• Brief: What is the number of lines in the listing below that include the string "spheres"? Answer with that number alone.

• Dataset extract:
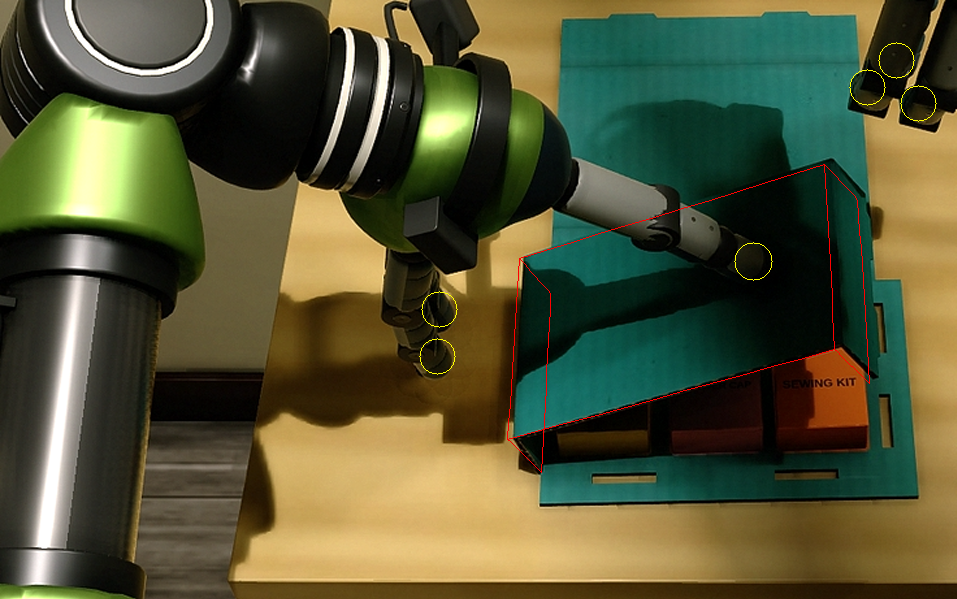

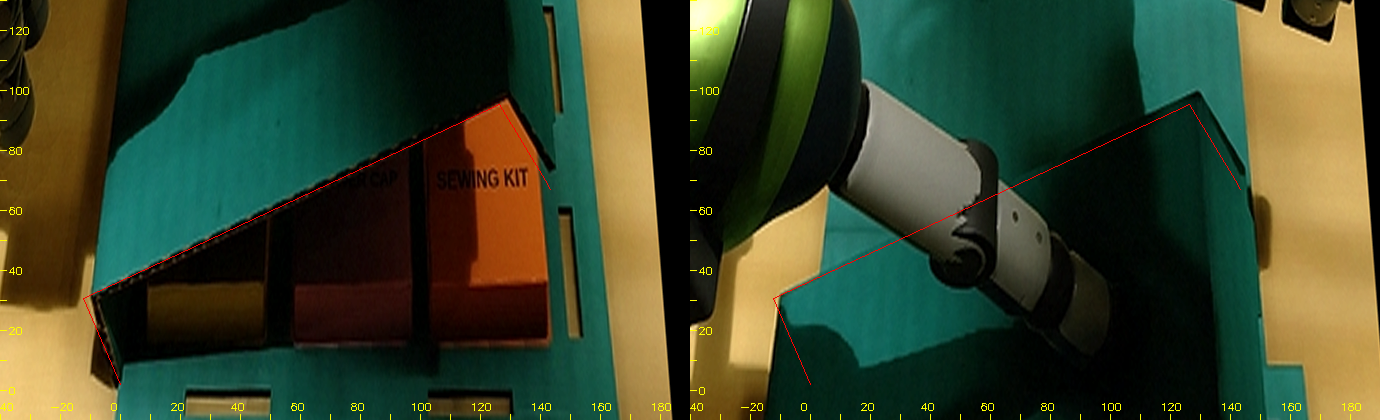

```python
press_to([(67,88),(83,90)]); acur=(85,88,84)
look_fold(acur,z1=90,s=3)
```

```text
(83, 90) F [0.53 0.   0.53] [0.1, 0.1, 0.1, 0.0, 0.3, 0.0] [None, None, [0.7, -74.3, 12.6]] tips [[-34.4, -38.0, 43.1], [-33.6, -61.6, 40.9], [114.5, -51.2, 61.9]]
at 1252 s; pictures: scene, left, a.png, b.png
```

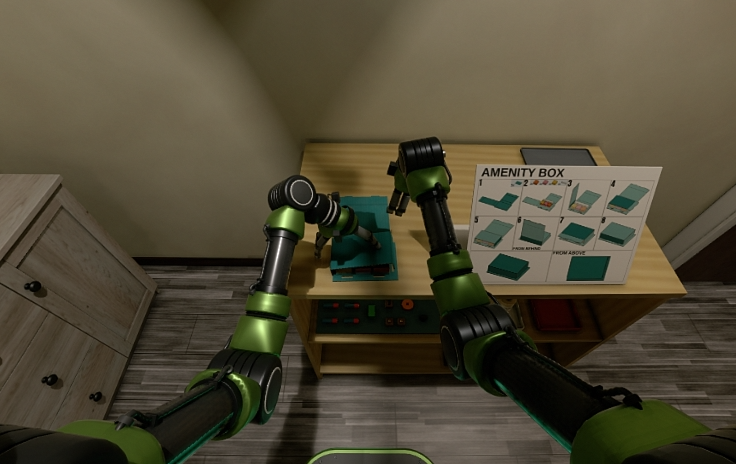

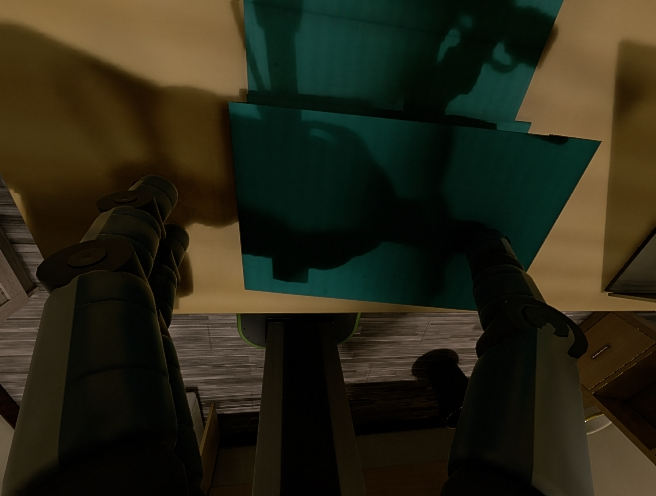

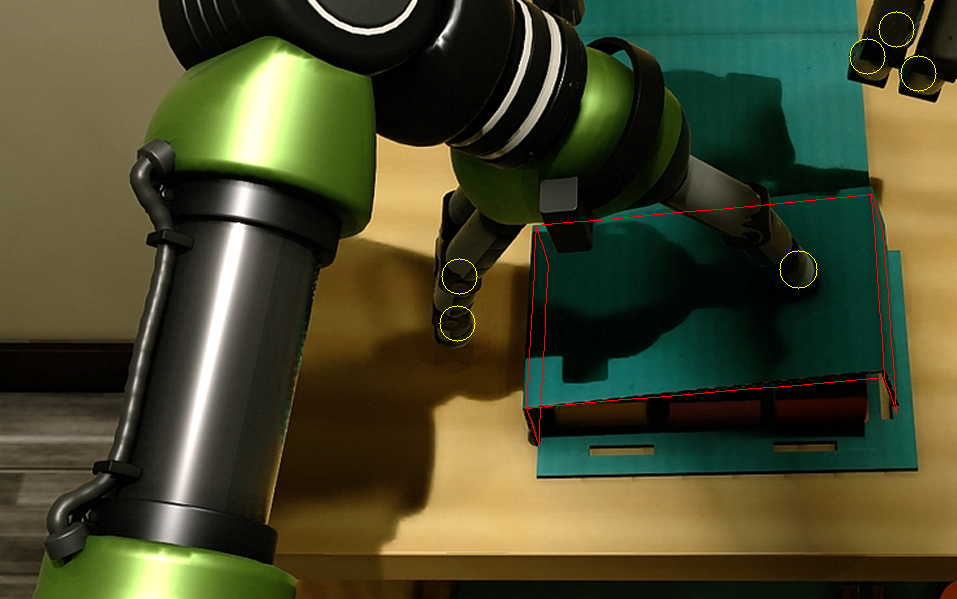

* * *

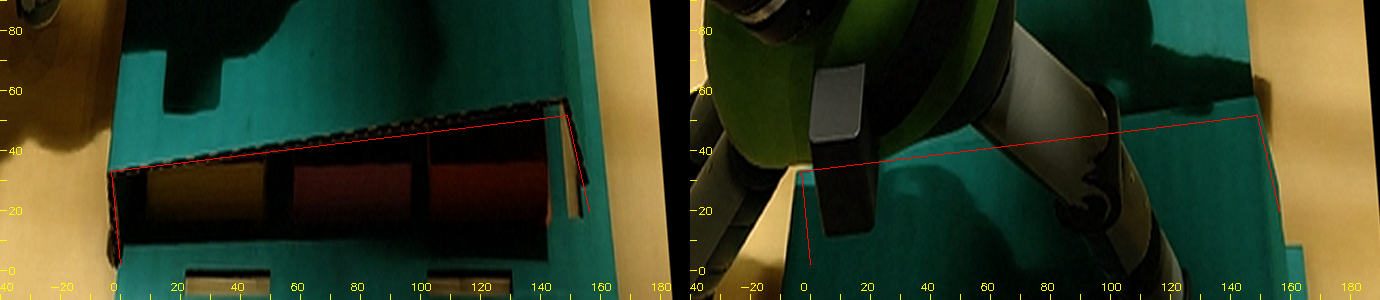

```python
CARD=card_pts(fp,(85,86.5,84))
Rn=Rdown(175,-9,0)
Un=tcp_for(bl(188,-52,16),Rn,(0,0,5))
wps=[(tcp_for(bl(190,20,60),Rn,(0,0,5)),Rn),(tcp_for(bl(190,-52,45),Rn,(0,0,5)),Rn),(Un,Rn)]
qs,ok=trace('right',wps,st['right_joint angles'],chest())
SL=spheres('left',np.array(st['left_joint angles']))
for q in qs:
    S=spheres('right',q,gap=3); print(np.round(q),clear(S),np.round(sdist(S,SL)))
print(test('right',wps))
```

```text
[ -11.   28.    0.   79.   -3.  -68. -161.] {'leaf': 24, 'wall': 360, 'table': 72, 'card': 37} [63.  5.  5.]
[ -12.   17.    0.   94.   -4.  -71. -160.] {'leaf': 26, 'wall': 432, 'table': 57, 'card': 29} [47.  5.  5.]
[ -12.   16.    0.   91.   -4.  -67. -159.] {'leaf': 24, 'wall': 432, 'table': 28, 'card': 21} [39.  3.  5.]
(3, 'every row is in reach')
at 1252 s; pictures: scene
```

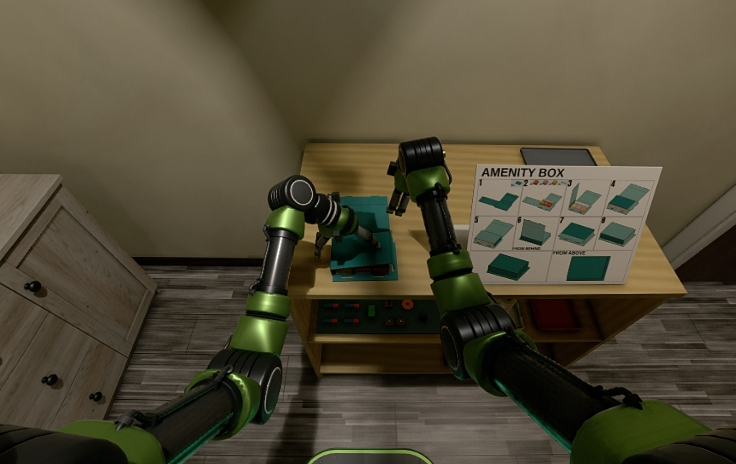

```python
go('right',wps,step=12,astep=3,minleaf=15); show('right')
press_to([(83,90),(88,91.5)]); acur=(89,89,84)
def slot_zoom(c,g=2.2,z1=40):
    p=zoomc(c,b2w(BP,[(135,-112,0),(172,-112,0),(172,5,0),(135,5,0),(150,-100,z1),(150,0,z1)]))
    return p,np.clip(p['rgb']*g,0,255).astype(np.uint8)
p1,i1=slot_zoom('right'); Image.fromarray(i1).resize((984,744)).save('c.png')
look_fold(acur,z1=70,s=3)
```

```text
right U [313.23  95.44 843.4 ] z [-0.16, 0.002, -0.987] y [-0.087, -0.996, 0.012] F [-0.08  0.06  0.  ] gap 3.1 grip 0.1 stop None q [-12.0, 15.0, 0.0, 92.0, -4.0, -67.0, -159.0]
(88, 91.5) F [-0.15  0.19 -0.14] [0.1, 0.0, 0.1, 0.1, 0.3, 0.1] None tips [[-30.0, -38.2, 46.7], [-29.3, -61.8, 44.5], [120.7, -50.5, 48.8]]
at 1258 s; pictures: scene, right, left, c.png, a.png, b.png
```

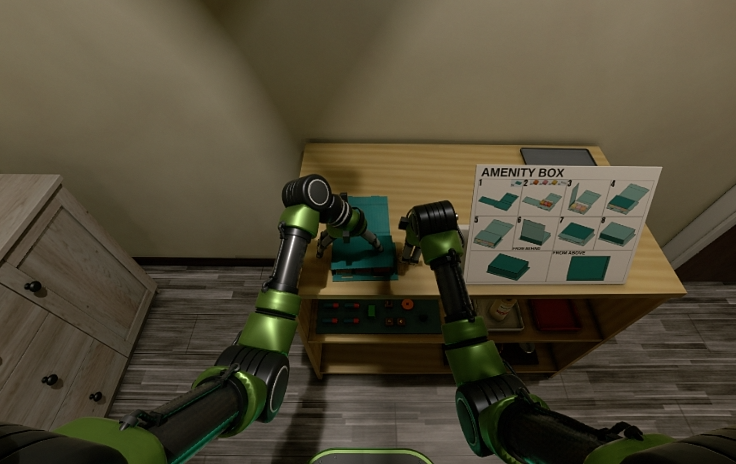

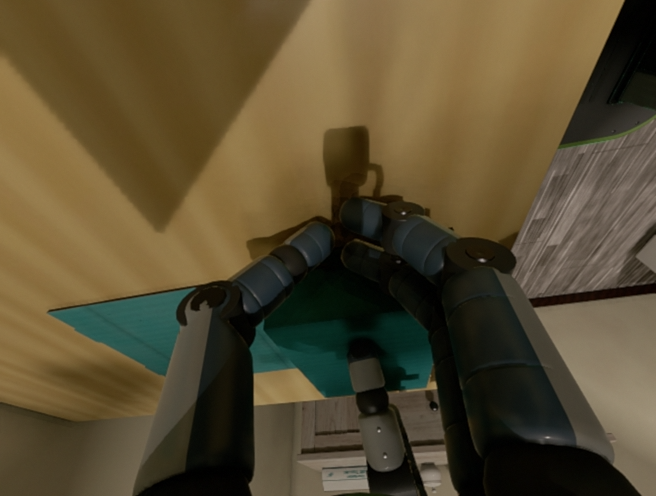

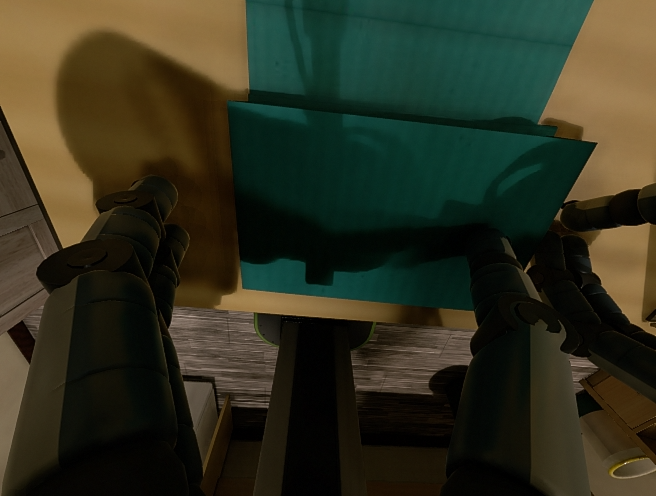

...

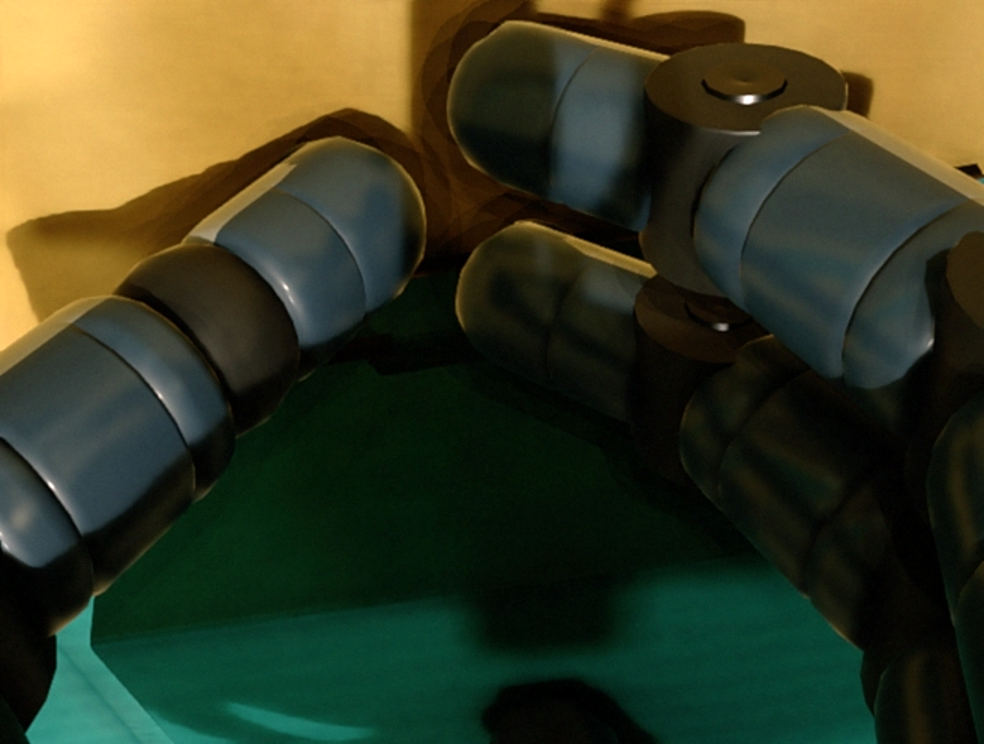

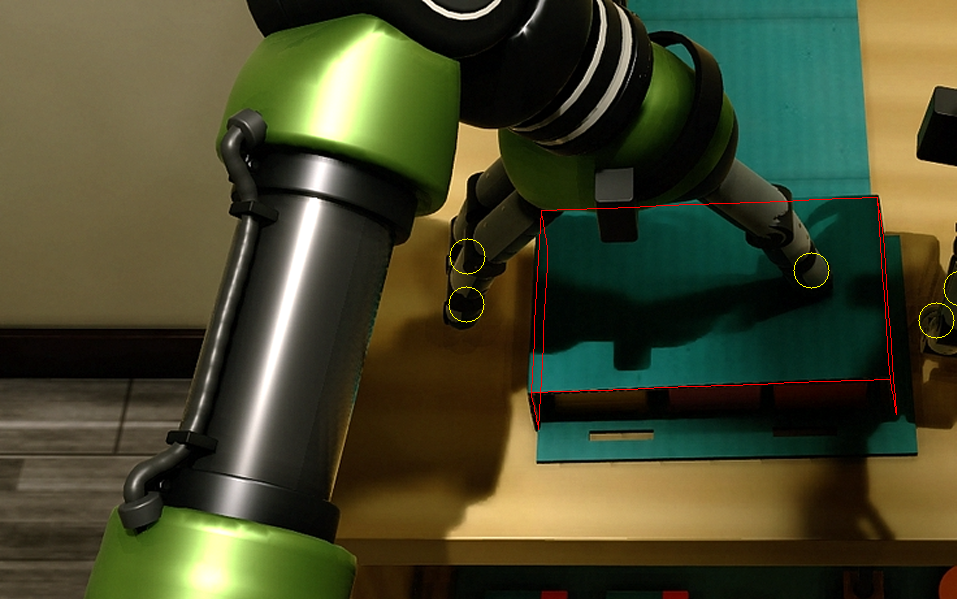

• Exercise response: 2